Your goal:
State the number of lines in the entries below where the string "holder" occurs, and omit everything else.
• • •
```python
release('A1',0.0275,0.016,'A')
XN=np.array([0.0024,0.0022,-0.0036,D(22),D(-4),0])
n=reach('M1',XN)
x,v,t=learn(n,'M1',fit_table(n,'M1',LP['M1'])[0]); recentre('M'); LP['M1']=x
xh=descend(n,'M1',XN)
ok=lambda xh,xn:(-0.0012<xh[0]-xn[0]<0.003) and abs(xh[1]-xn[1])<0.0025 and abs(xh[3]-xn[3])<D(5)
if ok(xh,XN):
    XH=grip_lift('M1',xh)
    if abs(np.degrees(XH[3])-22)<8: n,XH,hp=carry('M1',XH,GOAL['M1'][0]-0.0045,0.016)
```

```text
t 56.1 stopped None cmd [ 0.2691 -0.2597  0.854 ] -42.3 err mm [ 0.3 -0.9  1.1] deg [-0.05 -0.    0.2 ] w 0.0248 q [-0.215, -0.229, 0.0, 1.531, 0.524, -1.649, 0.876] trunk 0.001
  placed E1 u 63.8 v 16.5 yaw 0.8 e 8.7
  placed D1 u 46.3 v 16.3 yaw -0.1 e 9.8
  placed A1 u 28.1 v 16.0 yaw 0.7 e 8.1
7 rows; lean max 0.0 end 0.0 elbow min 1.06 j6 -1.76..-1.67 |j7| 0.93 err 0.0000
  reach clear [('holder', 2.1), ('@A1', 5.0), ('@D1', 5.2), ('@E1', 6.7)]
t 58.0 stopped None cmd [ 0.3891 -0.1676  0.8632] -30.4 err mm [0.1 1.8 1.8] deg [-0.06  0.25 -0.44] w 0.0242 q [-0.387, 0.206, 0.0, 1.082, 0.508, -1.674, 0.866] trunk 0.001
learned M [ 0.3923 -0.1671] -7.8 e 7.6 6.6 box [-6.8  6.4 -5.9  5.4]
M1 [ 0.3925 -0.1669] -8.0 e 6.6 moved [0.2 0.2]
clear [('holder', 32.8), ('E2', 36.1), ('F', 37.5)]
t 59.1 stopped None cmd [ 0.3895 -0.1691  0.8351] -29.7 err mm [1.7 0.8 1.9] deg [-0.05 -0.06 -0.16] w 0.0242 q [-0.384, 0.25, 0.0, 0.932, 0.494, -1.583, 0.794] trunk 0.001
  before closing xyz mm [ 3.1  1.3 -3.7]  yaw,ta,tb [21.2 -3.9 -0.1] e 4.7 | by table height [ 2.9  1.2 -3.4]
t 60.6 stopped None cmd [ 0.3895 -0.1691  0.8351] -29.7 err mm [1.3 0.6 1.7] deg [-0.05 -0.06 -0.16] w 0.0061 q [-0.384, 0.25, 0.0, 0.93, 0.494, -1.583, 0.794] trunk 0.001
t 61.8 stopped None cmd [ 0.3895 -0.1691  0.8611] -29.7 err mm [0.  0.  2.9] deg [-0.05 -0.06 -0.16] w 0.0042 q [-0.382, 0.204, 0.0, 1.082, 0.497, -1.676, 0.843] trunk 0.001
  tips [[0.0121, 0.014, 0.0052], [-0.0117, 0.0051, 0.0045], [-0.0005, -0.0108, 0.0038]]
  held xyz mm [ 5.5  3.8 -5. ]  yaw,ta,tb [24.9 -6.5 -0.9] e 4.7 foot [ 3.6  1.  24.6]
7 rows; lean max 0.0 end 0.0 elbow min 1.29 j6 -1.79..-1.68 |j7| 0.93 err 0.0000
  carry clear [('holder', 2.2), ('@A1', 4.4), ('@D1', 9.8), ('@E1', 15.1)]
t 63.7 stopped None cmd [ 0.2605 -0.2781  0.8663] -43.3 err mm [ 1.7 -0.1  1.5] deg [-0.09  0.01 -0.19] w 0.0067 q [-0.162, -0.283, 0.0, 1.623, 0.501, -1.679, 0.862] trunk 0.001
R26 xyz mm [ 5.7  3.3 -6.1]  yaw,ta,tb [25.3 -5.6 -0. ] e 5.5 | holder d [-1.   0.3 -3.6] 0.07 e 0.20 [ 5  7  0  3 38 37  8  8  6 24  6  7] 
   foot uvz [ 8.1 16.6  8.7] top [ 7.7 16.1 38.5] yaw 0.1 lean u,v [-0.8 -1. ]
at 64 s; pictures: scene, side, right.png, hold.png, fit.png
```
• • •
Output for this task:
4